嵐の中、大庭景親軍3000騎は谷を一気に駆け下り、
ついで駆け上り、頼朝軍に襲いかかります。

佐奈田与一の奮戦

「いよいよか!」

つぶやいた頼朝の横から、

「御曹司殿!ここはお任せくだされ!
それがしが先陣をつとめまする!!」

「なにっ?」

バカカ、バカカ、バカカ

わずか十数騎を率いて頼朝の横を駆け下りていくのは、
25歳の若武者佐奈田余一義忠です。

頼朝が声を飛ばします。

「余一、その装束は派手すぎる。 敵の標的になってしまうぞ!」

「なんの。弓矢取る者の晴れ舞台。 戦場に過ぎたることがございましょうか」

「…うむ。
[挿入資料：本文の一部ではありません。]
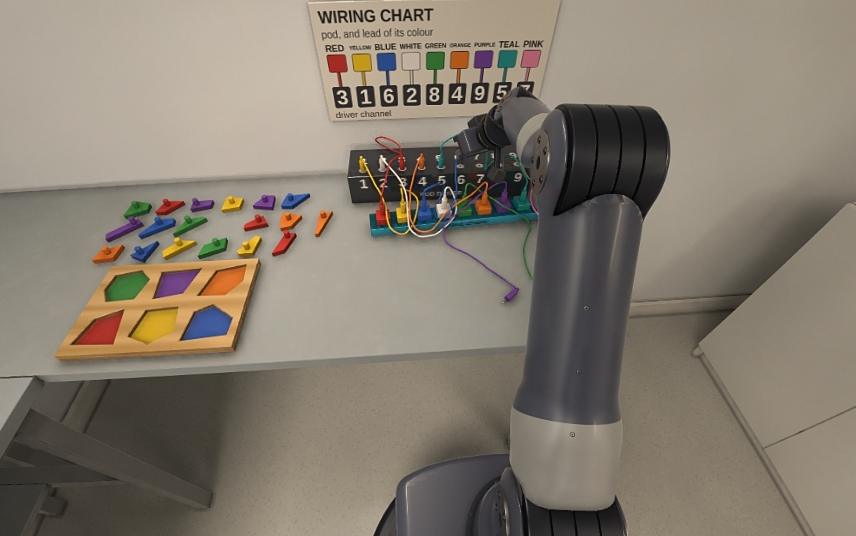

あっぱれな若武者ぶり。頼んだぞ」

佐奈田余一義忠は嵐の中、平家軍の中を
むちゃくちゃに駆け抜け、あそこに一騎、こちらに一人、
切り伏せ、蹴飛ばし、八面六臂の活躍を見せます。

しかし平家方の俣野景久(またのかげひさ)と組合になり、 上になり、下になり、とうとう首掻っ切られてしまいます。

三千騎対三百騎。もとより多勢に無勢です。頼朝方は
あちらに討たれこちらに討たれ、頼朝自身も嵐の中矢を放ち放ち
後退していきますが、気が付くとわずかに主従七騎。

ぼろぼろになって引き退いていき、椙山方面に逃げ込みます。

しとどの窟

「探せ!遠くには行っていないぞ!」

頼朝一行は洞窟の中に身をひそめ、息を殺していました。

そこへ、平家方の武者が松明を持ってさがしに入ってきて、

「はっ!」「はっ!」

ばったり顔をあわせてしまいました。

「ぬぬぬ…」

刀に手をのばす頼朝。

「お待ちくだされ!……(キョロキョロ)
お助けいたします」
「何!」
「あなたが天下を取ったあかつきには私のことをお忘れなきよう」
「うむ…そなた、名は?」

「梶原景時と申します」

何食わぬ顔で洞窟を出た梶原景時。

「ここにはいない。他をさがせ」

そこへ大場景親が、

「いない?本当にいないのか。この洞窟なんかは、隠れやすそうじゃないか。
どれ、わしが探してみよう」

梶原ばっと前にへだたり、

「では大庭殿は、この梶原が嘘をついているとおっしゃいますか。
それ以上進むと武士の名誉にかかわりますぞ」

こうして梶原景時は場を取りつくろい、頼朝を逃がしました。

後に鎌倉幕府の御家人として、頼朝の懐刀として活躍した梶原景時。
その出会いは湯河原しとどの窟において梶原が頼朝を
助けたことにあるという一つの伝説です。

北条時政は甲斐の武田信義をたより落ち延びました。嫡子宗時は北条館に戻ろうとして伊東祐親軍に討ち取られました。